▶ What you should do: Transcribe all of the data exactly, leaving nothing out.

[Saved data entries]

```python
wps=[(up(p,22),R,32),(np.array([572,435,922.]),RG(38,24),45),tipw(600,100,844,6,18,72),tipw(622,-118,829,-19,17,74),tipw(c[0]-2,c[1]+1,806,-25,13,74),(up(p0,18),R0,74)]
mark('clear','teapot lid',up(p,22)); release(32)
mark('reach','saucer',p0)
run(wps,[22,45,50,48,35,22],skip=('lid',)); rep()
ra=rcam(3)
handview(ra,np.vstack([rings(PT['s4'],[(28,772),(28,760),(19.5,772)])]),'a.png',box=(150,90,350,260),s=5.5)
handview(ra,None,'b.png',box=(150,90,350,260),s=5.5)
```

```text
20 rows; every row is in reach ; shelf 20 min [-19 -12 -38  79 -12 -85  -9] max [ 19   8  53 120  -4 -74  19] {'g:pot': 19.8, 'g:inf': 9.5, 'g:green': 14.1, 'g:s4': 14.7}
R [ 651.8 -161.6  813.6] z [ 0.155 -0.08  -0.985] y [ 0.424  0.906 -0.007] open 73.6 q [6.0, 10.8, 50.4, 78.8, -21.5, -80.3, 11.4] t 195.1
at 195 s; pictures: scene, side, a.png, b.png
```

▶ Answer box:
```python
wps=[(up(p,22),R,32),(np.array([572,435,922.]),RG(38,24),45),tipw(600,100,844,6,18,72),tipw(622,-118,829,-19,17,74),tipw(c[0]-2,c[1]+1,806,-25,13,74),(up(p0,18),R0,74)]
mark('clear','teapot lid',up(p,22)); release(32)
mark('reach','saucer',p0)
run(wps,[22,45,50,48,35,22],skip=('lid',)); rep()
ra=rcam(3)
handview(ra,np.vstack([rings(PT['s4'],[(28,772),(28,760),(19.5,772)])]),'a.png',box=(150,90,350,260),s=5.5)
handview(ra,None,'b.png',box=(150,90,350,260),s=5.5)
```

```text
20 rows; every row is in reach ; shelf 20 min [-19 -12 -38  79 -12 -85  -9] max [ 19   8  53 120  -4 -74  19] {'g:pot': 19.8, 'g:inf': 9.5, 'g:green': 14.1, 'g:s4': 14.7}
R [ 651.8 -161.6  813.6] z [ 0.155 -0.08  -0.985] y [ 0.424  0.906 -0.007] open 73.6 q [6.0, 10.8, 50.4, 78.8, -21.5, -80.3, 11.4] t 195.1
at 195 s; pictures: scene, side, a.png, b.png
```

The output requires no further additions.